The mitochondrial permeability transition pore (mPTP) seems to be a critical final common path to cell injury and death in multiple disease states. Discovered in the 1970’s by Hunter and Haworth, the critical trigger for pore opening is an excess of calcium in the mitochondrial matrix, while oxidative or nitrosative stress lower the threshold for calcium induced pore opening. Once the large conductance pore in the inner mitochondrial membrane has opened, the membrane potential will collapse causing depletion of ATP, mitochondria swell and – if the whole population of mitochondria in a cell undergo permeability transition –cell death. Critically, pore opening can be limited pharmacologically, making the pore a potential therapeutic target for multiple diseases (for a recent review, see (1)).  

I will talk about a disease in which a pathophysiological cascade seems to involve opening of the mPTP probably in a subset of mitochondria with more complex but critical consequences.  Vici syndrome is an apparently rare devastating early onset multisystem disorder caused by mutations of a protein known as EPG5, which plays a key role in autophagy, mediating fusion specificity of the autophagosome and lysosome. Almost every system is involved in Vici syndrome but in addition to multiple developmental defects, neurological and neuromuscular features are most prominent.  Affected children suffer from a progressive neurodegeneration that, in combination with severe cardiorespiratory involvement, is usually fatal by the age of 10 at the severe end of the disease spectrum. 

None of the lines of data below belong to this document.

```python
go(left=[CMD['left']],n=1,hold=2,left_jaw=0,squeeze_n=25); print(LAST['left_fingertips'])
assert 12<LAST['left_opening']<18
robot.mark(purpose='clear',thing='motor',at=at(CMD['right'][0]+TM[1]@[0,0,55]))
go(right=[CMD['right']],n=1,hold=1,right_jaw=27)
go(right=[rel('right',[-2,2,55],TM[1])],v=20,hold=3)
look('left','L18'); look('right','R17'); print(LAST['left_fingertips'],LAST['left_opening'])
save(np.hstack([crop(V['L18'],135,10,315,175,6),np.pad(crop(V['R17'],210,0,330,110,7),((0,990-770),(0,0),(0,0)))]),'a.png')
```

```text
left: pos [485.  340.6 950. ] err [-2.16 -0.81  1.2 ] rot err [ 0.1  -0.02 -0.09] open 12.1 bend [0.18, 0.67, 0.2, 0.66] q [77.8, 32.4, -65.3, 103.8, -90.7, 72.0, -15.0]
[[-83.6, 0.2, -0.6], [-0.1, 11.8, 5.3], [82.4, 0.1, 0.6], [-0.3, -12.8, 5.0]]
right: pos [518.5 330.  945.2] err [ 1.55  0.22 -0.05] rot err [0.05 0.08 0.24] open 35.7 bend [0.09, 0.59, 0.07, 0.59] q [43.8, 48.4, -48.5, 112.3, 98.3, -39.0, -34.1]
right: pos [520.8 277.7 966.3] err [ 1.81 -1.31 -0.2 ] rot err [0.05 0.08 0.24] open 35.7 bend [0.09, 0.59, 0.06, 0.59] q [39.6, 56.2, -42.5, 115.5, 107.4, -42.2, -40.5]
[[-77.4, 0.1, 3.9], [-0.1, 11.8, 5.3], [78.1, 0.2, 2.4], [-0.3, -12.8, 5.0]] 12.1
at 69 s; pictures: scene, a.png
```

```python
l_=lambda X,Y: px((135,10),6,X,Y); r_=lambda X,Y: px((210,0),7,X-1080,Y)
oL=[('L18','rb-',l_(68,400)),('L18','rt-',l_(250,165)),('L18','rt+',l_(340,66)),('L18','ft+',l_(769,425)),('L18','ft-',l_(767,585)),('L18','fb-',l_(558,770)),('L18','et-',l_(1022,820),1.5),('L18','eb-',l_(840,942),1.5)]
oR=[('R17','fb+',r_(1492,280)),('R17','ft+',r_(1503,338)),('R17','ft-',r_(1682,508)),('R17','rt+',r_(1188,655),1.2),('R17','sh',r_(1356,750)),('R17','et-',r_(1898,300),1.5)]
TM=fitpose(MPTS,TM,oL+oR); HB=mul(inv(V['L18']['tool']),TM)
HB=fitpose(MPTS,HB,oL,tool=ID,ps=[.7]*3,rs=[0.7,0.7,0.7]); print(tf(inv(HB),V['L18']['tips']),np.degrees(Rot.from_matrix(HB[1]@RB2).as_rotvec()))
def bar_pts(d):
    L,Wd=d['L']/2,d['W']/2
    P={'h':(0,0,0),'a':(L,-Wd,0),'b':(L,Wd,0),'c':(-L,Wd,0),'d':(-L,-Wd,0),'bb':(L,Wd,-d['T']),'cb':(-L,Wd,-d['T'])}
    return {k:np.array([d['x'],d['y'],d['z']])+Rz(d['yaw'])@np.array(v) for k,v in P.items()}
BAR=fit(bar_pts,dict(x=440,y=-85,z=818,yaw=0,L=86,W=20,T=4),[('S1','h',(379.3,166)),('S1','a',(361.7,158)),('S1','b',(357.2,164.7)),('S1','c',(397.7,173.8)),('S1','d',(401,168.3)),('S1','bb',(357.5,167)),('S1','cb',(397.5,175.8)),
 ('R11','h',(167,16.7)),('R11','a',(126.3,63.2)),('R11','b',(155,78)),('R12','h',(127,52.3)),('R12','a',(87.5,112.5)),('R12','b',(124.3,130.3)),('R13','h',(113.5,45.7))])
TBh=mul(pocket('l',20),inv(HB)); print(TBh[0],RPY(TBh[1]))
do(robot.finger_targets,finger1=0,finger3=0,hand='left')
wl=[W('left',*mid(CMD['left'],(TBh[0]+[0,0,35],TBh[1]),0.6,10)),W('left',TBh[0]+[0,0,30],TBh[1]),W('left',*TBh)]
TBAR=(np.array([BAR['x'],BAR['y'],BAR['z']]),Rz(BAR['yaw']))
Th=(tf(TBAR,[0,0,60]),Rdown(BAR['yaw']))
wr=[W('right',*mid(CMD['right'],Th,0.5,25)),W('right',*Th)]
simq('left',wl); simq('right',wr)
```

In fibroblasts from children with EPG5 mutations, mitophagy is significantly impaired². We have found that, as a consequence, mitochondria are profoundly dysfunctional, with impaired respiration and reduced mitochondrial membrane potential. In exploring the impact of a calcium signal on mitochondrial function in these cells, we were surprised to find that mitochondrial calcium uptake was paradoxically significantly increased.  This was attributable to downregulation of MICU1, the Ca²⁺ dependent gatekeeper of mitochondrial calcium uptake. As a consequence, mitochondria from these cells show an increased vulnerability to mPTP opening in response to normally innocuous calcium signals. This is followed by release of mtDNA into the cytosol which activates the cGAS/STING pathway, initiating the innate inflammatory response. It seems probable that this response plays a significant role in shaping the disease presentation and progression, especially in relation to the neurodegenerative disorder. These data point to multiple steps at which therapeutic intervention might prove beneficial – pharmacological stimulation of mitophagy, reducing mitochondrial calcium overload, inhibition of the mPTP or inhibition of the cGAS/STING pathway.